Após 37 anos de carreira, o desembargador Ari Jorge Moutinho foi eleito, na última terça-feira (27), presidente do Tribunal de Justiça do Amazonas (TJ-AM), numa das disputas mais tensas que o Poder Judiciário estadual já experimentou nos últimos anos. Recebeu 11 votos contra oito da sua principal adversária, a desembargadora Maria das Graças Pessoa Figueiredo. Em sua primeira fala, como presidente eleito, Moutinho prometeu realizar uma administração transparente, fortalecer e aproximar o Judiciário da sociedade.

Nessa quarta-feira (28), em entrevista ao jornal A CRÍTICA, o magistrado classificou o afastamento dele do TJ-AM, em 2010, em ato do Conselho Nacional de Justiça (CNJ), como “um dos maiores erros cometidos pelo Judiciário”. E revelou: está escrevendo um livro sobre esse episódio da sua vida profissional que, segundo ele, o afetou profundamente.

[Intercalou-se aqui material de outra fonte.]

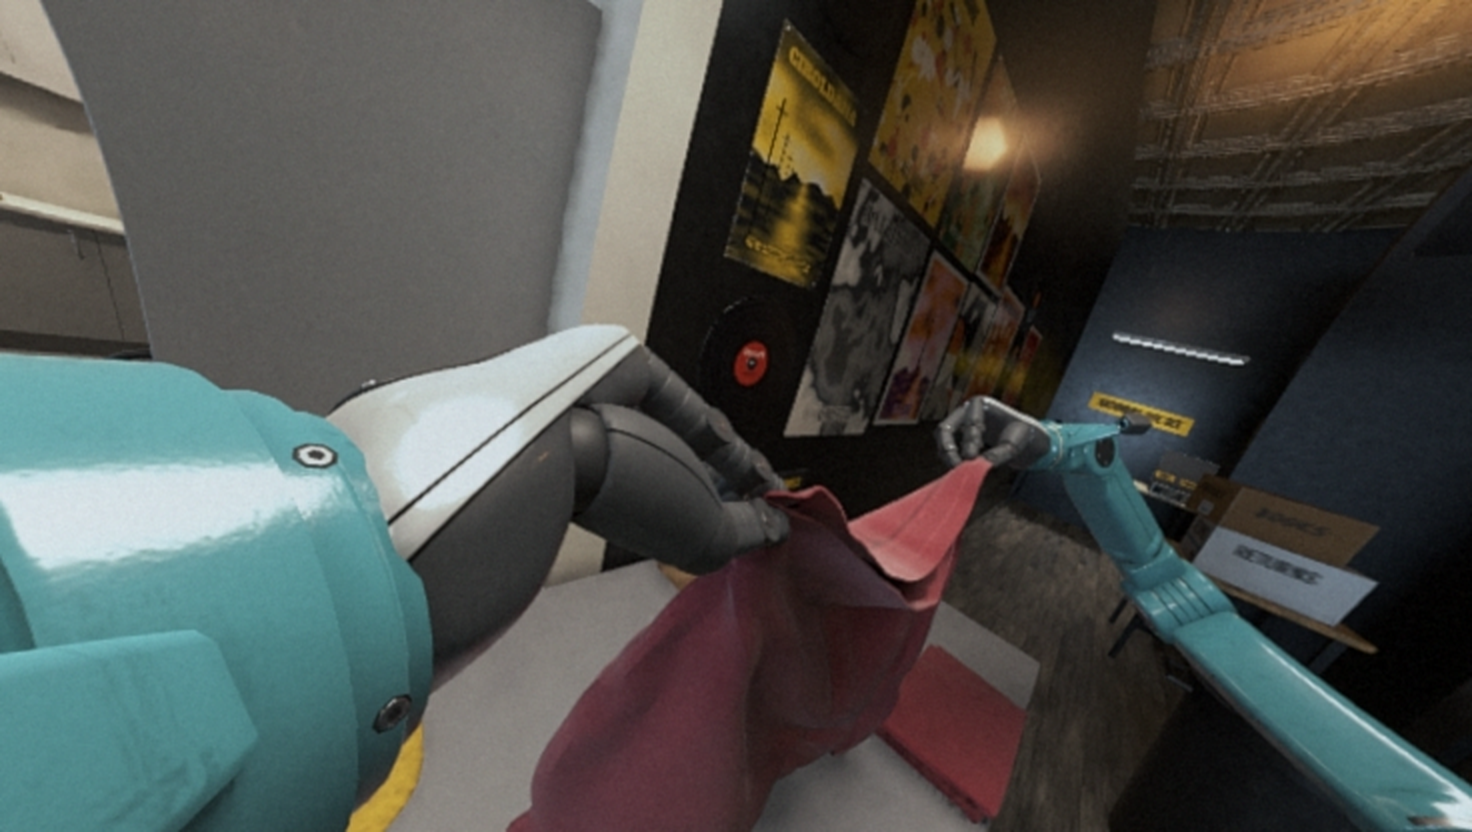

Sobre a eleição para a presidência do TJ-AM, Moutinho admitiu ter se articulado com desembargadores para chegar ao posto. E observou que não se ganha uma eleição trabalhando um mês ou uma semana antes. “É no dia-a-dia do comportamento perante os seus eleitores, que são os colegas do Corte. Eu sempre tentei respeitá-los, manter a ética, a boa cordialidade. E, no meu entendimento, isso pesou muito para análise criteriosa de cada colega”, afirmou.

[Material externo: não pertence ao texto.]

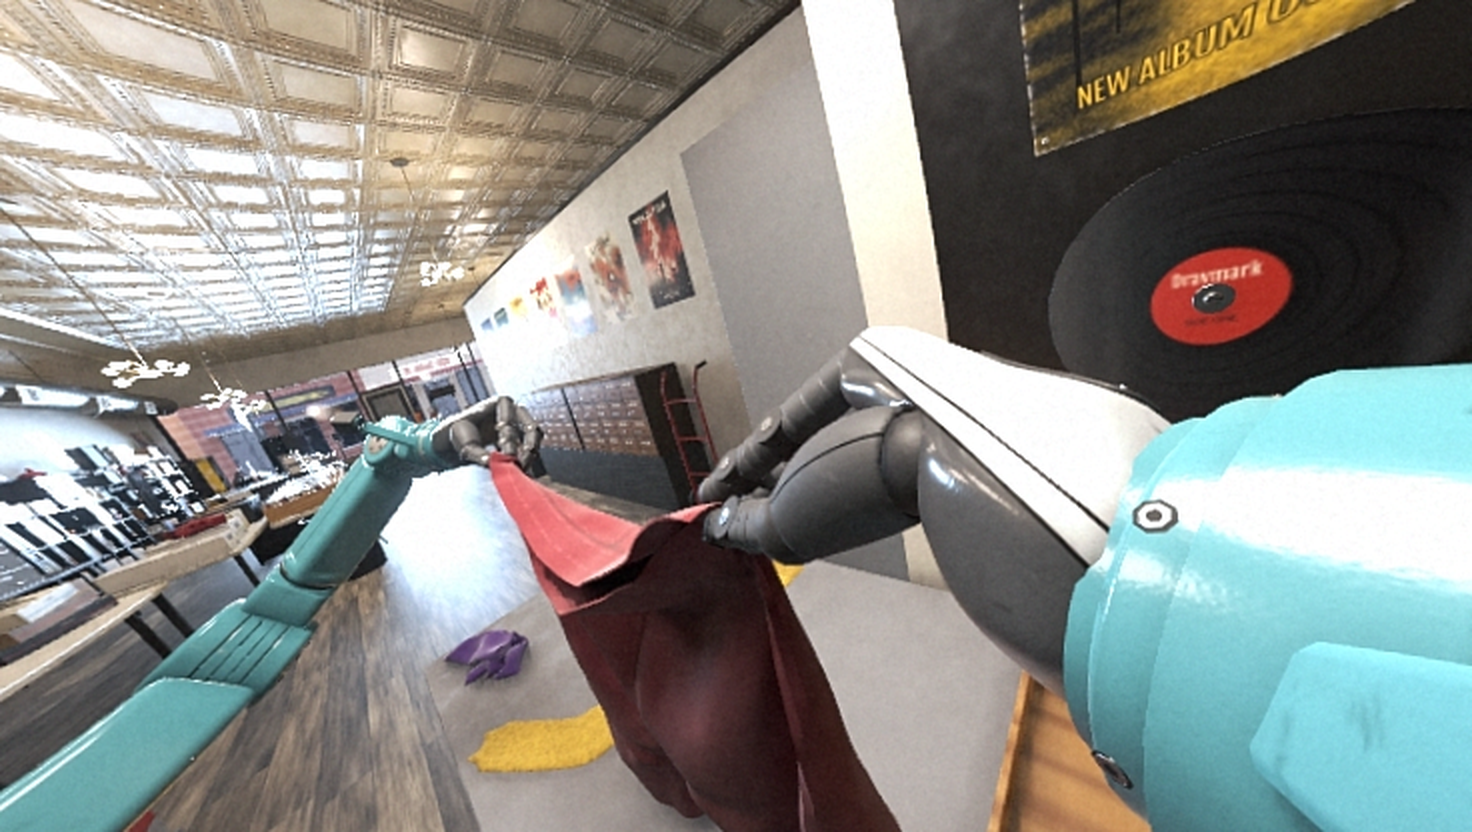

O presidente eleito do TJ-AM falou ainda sobre as movimentações para a eleição do Tribunal Regional Eleitoral do Amazonas (TRE-AM), que acontece no dia 3 de abril. Lembrou os momentos polêmicos como o processo no Tribunal Superior Eleitoral (TSE) questionando a presidência dele no TRE-AM e as denúncias investigadas pelo CNJ de favorecimento e parcialidade no julgamento de processos da Justiça Eleitoral. No dia 15 de fevereiro deste ano, Moutinho foi absolvido das acusações por falta de provas.

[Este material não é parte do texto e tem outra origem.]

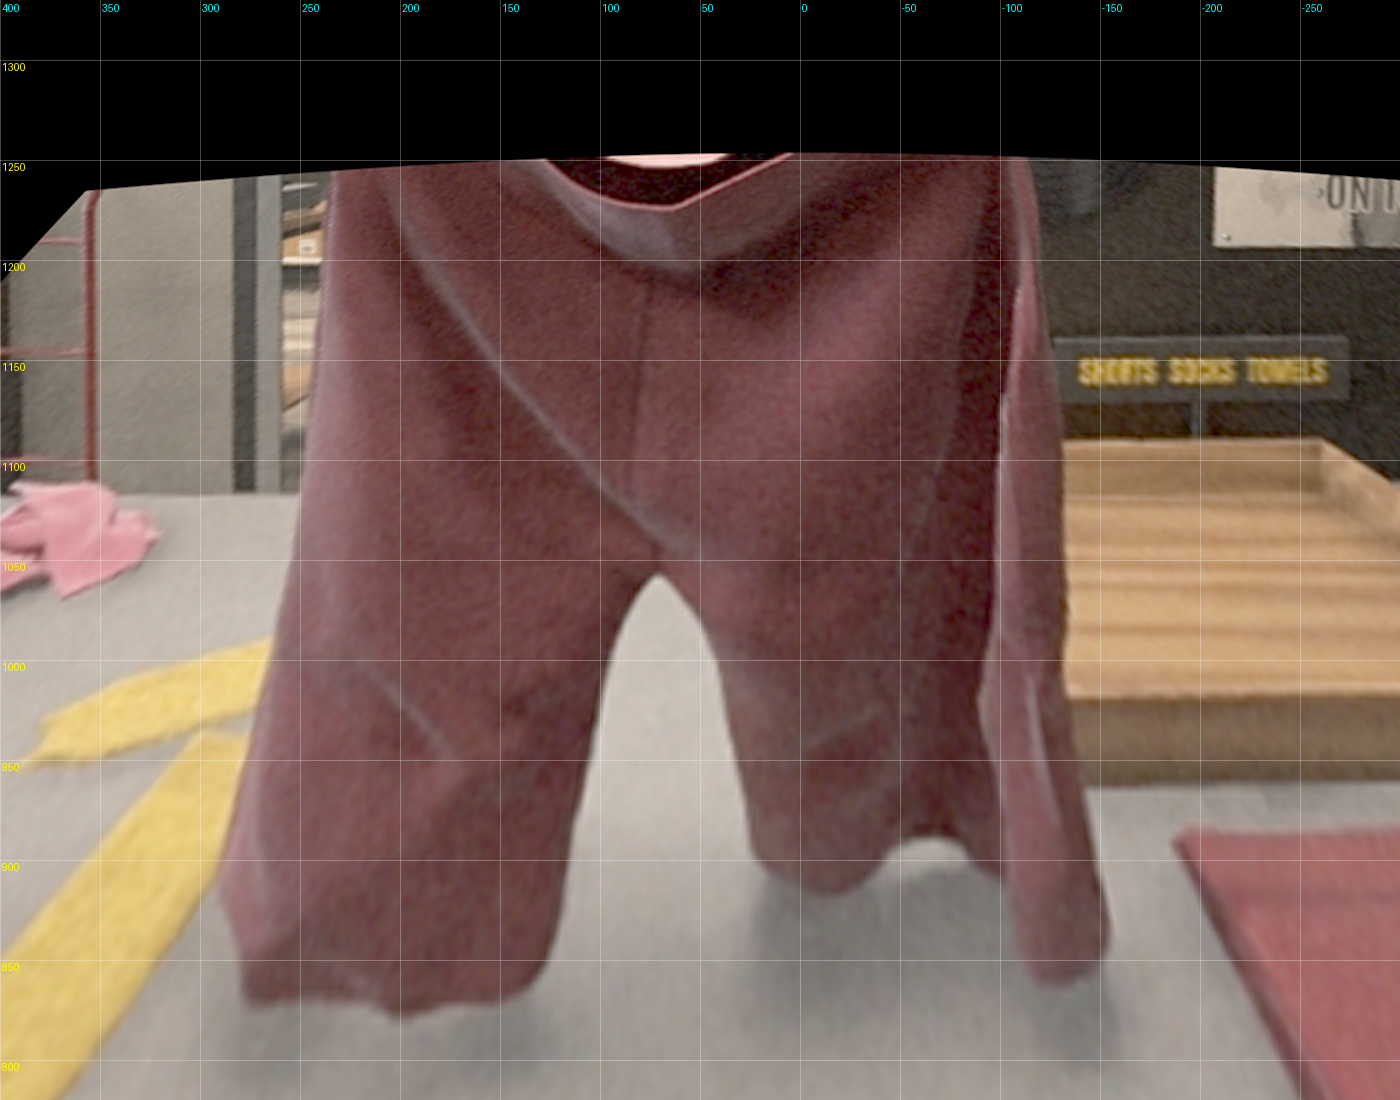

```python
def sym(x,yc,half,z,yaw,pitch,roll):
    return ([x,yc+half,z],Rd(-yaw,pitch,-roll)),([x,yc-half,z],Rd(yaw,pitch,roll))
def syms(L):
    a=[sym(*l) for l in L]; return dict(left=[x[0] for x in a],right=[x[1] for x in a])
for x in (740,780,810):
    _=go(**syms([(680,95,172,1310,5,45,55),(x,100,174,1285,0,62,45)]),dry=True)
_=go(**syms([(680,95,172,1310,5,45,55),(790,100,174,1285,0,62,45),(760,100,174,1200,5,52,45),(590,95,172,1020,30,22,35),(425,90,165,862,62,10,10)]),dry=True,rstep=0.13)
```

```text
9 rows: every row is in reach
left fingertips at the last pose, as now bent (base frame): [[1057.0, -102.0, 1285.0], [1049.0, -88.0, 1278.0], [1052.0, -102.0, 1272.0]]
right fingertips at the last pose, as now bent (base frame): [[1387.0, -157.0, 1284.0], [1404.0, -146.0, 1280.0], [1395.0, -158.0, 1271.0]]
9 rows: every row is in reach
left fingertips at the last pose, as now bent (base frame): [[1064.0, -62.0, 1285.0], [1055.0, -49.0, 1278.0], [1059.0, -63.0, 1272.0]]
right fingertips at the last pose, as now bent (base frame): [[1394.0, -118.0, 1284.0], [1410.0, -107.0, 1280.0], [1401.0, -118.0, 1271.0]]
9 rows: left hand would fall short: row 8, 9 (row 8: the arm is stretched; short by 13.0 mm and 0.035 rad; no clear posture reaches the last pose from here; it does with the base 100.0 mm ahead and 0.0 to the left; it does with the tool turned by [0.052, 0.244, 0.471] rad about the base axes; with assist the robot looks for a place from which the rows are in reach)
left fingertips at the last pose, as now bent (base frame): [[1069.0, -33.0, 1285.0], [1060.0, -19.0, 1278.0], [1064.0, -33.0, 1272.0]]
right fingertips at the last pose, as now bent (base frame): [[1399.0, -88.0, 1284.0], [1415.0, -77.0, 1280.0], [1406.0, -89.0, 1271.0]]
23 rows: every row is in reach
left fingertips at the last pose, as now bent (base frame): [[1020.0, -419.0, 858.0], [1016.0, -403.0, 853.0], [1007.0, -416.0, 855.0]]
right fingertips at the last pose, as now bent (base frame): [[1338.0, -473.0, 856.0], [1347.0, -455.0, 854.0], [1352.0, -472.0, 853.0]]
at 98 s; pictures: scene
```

Na entrevista, Moutinho disse que, caso o atual presidente do Judiciário, João Simões, não consiga concluir o processo para realização do concurso, essa será uma das primeiras medidas da administração dele à frente do tribunal. Declarou que vai buscar qualificação aos servidores e procurar dar mais celeridade ao julgamento dos processos. A seguir trechos da entrevista:

AC- A eleição para o TJ-AM foi muito acirrada entre o senhor e a desembargadora Graça Figueiredo. Após o anúncio da sua vitória, o senhor disse que já previa o resultado, e que contava com pelos menos dez votos. Como foi a articulação com os desembargadores?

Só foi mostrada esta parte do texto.